In Section 3.11, we began the first stage of an object-oriented design (OOD) for our ATM system—analyzing the requirements specification and identifying the classes needed to implement the system. We listed the nouns and noun phrases in the requirements specification and identified a separate class for each one that plays a significant role in the ATM system. We then modeled the classes and their relationships in a UML class diagram (Fig. 3.23). Classes have attributes (data) and operations (behaviors). Class attributes are implemented in C++ programs as data members, and class operations are implemented as member functions. In this section, we determine many of the attributes needed in the ATM system. In Chapter 5, we examine how these attributes represent an object's state. In Chapter 6, we determine class operations.

Identifying Attributes

Consider the attributes of some real-world objects: A person's attributes include height, weight and whether the person is left-handed, right-handed or ambidextrous. A radio's attributes include its station setting, its volume setting and its AM or FM setting. A car's attributes include its speedometer and odometer readings, the amount of gas in its tank and what gear it is in. A personal computer's attributes include its manufacturer (e.g., Dell, Sun, Apple or IBM), type of screen (e.g., LCD or CRT), main memory size and hard disk size.

We can identify many attributes of the classes in our system by looking for descriptive words and phrases in the requirements specification. For each one we find that plays a significant role in the ATM system, we create an attribute and assign it to one or more of the classes identified in Section 3.11. We also create attributes to represent any additional data that a class may need, as such needs become apparent throughout the design process.

Figure 4.19 lists the words or phrases from the requirements specification that describe each class. We formed this list by reading the requirements specification and identifying any words or phrases that refer to characteristics of the classes in the system. For example, the requirements specification describes the steps taken to obtain a "withdrawal amount," so we list "amount" next to class Withdrawal.

Figure 4.19 leads us to create one attribute of class ATM. Class ATM maintains information about the state of the ATM. The phrase "user is authenticated" describes a state of the ATM (we introduce states in Section 5.10), so we include userAuthenticated as a Boolean attribute (i.e., an attribute that has a value of either true or false). The UML Boolean type is equivalent to the bool type in C++. This attribute indicates whether the ATM has successfully authenticated the current user—userAuthenticated must be true for the system to allow the user to perform transactions and access account information. This attribute helps ensure the security of the data in the system.

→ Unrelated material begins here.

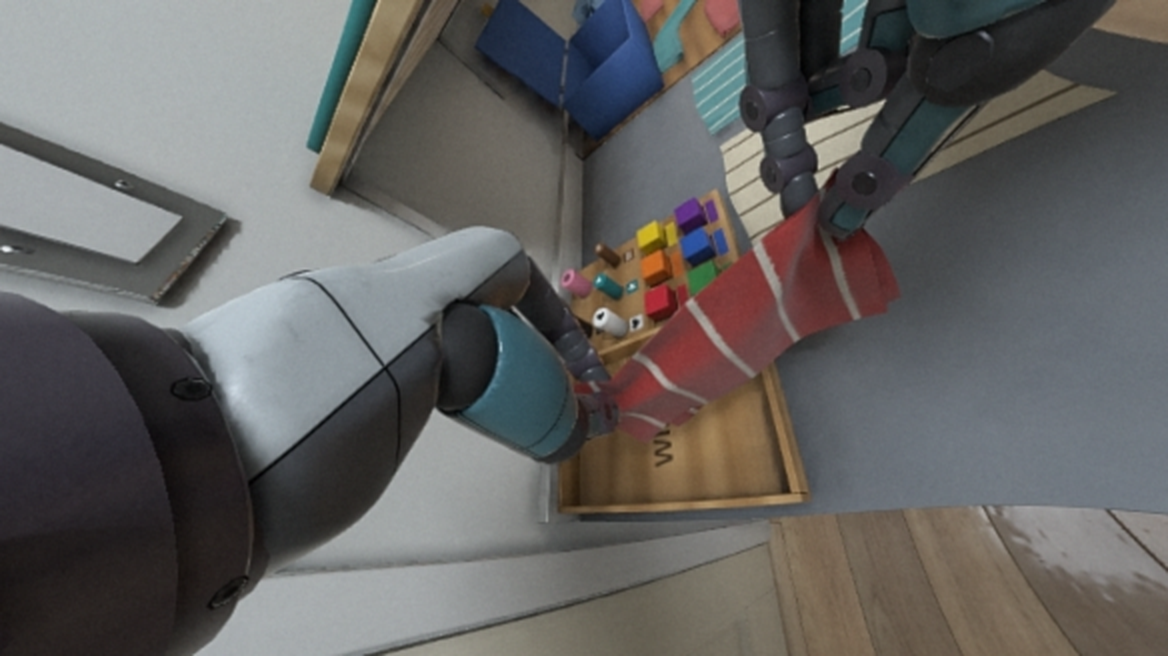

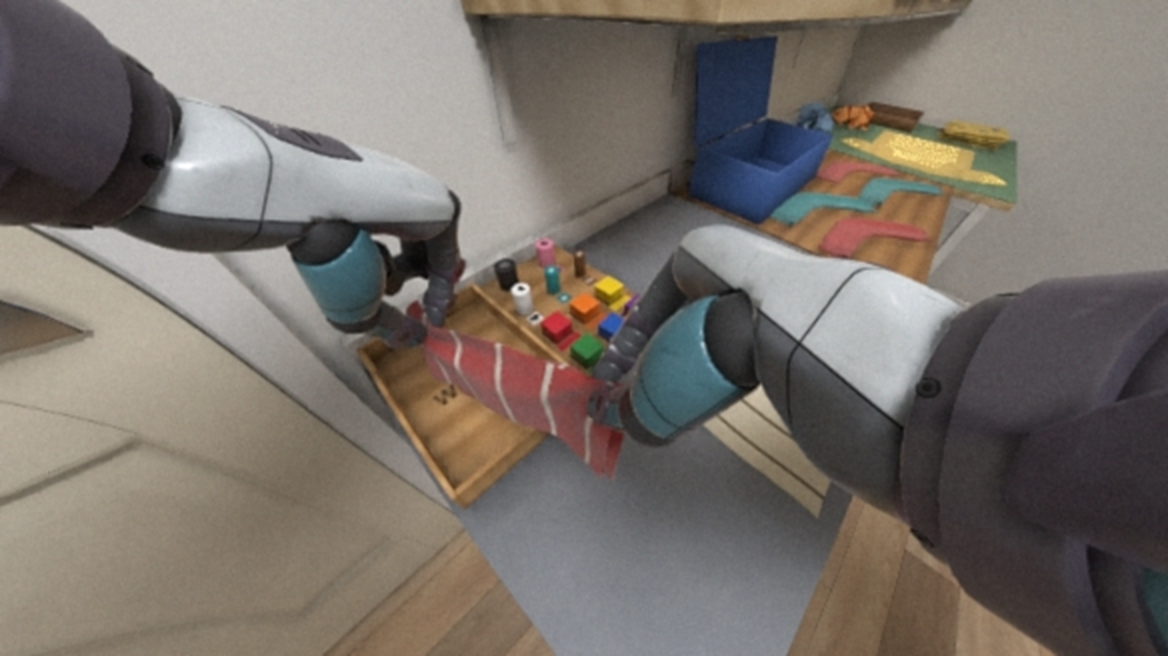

Classes BalanceInquiry, Withdrawal and Deposit share one attribute. Each transaction involves an "account number" that corresponds to the account of the user making the transaction. We assign an integer attribute accountNumber to each transaction class to identify the account to which an object of the class applies.

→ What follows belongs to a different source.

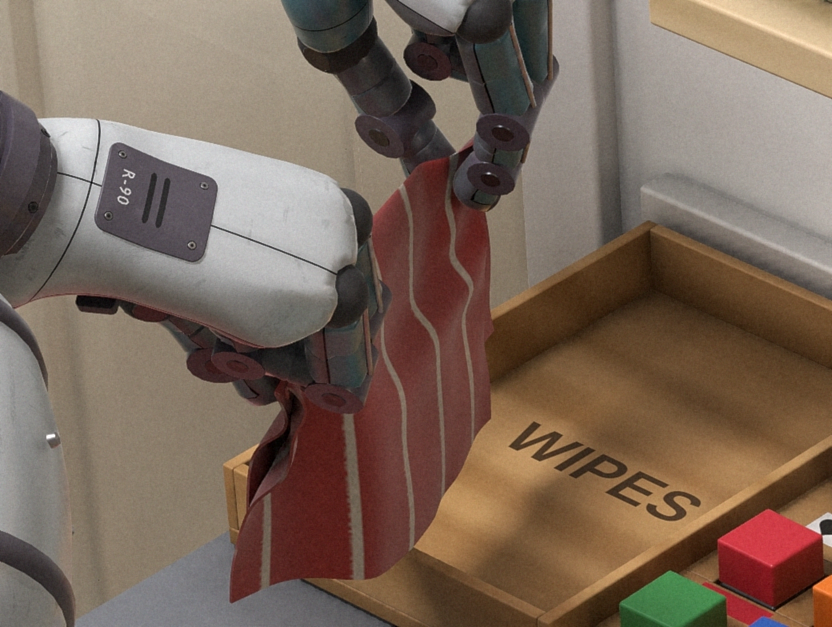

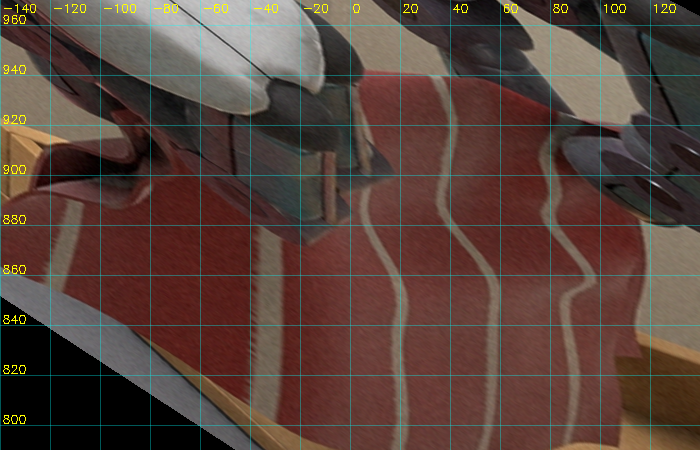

Descriptive words and phrases in the requirements specification also suggest some differences in the attributes required by each transaction class. The requirements specification indicates that to withdraw cash or deposit funds, users must enter a specific "amount" of money to be withdrawn or deposited, respectively. Thus, we assign to classes Withdrawal and Deposit an attribute amount to store the value supplied by the user. The amounts of money related to a withdrawal and a deposit are defining characteristics of these transactions that the system requires for them to take place. Class BalanceInquiry, however, needs no additional data to perform its task—it requires only an account number to indicate the account whose balance should be retrieved.

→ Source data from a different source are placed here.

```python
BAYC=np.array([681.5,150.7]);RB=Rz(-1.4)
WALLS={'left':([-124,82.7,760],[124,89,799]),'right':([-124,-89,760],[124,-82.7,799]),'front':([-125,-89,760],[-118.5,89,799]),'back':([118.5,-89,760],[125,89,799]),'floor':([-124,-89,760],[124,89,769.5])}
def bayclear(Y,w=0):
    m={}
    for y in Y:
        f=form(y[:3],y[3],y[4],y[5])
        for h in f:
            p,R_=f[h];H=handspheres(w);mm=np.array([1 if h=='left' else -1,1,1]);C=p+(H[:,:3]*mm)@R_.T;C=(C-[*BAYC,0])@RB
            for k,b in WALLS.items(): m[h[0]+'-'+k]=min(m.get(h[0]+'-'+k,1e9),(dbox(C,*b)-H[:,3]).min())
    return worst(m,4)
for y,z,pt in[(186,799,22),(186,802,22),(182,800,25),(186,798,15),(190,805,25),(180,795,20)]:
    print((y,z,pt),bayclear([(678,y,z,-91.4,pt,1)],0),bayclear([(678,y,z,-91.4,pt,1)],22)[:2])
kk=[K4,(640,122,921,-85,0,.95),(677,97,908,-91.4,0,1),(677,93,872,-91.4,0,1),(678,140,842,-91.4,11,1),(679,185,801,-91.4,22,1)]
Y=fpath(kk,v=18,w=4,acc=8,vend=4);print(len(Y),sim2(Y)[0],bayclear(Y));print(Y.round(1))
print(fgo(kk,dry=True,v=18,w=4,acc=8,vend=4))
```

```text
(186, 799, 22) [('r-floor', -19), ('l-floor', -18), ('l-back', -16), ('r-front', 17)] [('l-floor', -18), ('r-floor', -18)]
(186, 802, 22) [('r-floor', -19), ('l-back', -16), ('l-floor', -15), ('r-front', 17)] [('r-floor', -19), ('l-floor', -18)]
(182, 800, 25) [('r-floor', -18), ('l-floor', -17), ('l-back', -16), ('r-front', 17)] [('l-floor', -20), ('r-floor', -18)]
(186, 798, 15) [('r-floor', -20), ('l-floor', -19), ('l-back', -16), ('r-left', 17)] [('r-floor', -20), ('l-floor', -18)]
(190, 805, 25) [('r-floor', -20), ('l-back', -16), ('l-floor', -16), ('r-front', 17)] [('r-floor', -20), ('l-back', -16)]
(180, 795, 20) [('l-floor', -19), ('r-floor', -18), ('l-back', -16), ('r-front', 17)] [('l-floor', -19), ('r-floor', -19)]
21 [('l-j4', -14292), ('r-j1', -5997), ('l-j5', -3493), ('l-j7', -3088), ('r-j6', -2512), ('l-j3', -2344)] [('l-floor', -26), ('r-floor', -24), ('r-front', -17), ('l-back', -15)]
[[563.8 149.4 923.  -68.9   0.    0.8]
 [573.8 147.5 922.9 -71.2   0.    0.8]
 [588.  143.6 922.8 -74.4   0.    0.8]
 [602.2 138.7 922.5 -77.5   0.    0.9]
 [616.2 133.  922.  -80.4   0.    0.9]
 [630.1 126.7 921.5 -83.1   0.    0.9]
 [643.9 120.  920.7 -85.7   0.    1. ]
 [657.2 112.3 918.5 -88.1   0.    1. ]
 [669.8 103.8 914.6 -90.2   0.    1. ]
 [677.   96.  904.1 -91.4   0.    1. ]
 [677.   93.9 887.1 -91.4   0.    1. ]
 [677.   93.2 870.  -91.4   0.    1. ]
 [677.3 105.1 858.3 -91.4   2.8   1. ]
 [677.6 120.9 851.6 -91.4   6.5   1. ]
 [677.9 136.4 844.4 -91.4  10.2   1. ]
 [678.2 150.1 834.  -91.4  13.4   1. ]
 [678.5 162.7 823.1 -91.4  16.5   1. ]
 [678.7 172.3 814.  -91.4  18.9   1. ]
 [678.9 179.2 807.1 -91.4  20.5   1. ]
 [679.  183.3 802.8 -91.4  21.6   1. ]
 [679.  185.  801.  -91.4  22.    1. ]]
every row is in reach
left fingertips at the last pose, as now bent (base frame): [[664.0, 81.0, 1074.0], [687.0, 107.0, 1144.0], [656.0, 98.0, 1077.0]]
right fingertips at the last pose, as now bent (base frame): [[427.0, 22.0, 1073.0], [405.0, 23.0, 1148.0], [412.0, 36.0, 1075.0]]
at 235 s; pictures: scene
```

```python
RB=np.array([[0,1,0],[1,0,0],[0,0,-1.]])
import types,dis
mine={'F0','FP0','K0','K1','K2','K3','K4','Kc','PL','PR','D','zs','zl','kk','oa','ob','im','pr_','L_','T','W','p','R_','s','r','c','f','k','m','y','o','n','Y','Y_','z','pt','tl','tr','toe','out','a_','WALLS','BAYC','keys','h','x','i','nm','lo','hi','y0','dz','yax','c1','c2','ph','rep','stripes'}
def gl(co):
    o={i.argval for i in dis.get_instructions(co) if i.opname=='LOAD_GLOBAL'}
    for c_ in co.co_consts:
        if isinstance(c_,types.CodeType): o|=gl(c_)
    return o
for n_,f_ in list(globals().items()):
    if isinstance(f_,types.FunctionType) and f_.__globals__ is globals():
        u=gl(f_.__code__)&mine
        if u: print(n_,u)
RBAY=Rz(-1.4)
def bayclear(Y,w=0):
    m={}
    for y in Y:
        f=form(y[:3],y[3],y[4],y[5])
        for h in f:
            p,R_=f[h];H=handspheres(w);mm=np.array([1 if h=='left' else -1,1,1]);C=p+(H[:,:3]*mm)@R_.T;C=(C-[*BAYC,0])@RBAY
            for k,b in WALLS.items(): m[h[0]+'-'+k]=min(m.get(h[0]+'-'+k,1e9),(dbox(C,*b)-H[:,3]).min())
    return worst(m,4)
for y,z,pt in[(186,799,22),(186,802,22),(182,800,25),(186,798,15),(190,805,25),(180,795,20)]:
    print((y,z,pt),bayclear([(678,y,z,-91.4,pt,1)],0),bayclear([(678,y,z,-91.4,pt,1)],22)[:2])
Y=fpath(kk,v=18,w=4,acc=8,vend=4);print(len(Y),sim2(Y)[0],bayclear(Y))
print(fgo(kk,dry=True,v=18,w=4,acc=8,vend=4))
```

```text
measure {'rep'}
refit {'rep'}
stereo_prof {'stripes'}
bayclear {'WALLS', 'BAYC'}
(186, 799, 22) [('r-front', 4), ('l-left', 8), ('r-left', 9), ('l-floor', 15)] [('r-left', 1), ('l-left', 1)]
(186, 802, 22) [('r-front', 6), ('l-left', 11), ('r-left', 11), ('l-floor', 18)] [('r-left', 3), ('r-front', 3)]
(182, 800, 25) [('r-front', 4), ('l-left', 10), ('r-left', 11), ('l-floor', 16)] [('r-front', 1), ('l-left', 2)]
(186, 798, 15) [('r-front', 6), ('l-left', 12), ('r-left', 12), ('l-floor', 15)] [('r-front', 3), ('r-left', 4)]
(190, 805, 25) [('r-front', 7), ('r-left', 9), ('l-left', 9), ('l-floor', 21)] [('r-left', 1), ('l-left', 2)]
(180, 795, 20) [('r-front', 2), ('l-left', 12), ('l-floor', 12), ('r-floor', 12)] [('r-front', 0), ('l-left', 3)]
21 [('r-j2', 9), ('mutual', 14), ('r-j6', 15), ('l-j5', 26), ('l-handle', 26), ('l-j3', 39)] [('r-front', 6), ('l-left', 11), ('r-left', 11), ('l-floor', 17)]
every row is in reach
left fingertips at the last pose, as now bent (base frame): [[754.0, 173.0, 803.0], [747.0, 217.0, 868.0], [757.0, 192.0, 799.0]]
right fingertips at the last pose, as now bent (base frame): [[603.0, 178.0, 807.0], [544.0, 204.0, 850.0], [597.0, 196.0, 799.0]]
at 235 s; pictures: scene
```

Class Account has several attributes. The requirements specification states that each bank account has an "account number" and "PIN," which the system uses for identifying accounts and authenticating users. We assign to class Account two integer attributes: accountNumber and pin. The requirements specification also specifies that an account maintains a "balance" of the amount of money in the account and that money the user deposits does not become available for a withdrawal until the bank verifies the amount of cash in the deposit envelope, and any checks in the envelope clear. An account must still record the amount of money that a user deposits, however. Therefore, we decide that an account should represent a balance using two attributes of UML type Double: availableBalance and totalBalance. Attribute availableBalance tracks the amount of money that a user can withdraw from the account. Attribute totalBalance refers to the total amount of money that the user has "on deposit" (i.e., the amount of money available, plus the amount waiting to be verified or cleared). For example, suppose an ATM user deposits $50.00 into an empty account. The totalBalance attribute would increase to $50.00 to record the deposit, but the availableBalance would remain at $0. [Note: We assume that the bank updates the availableBalance attribute of an Account soon after the ATM transaction occurs, in response to confirming that $50 worth of cash or checks was found in the deposit envelope. We assume that this update occurs through a transaction that a bank employee performs using some piece of bank software other than the ATM. Thus, we do not discuss this transaction in our case study.]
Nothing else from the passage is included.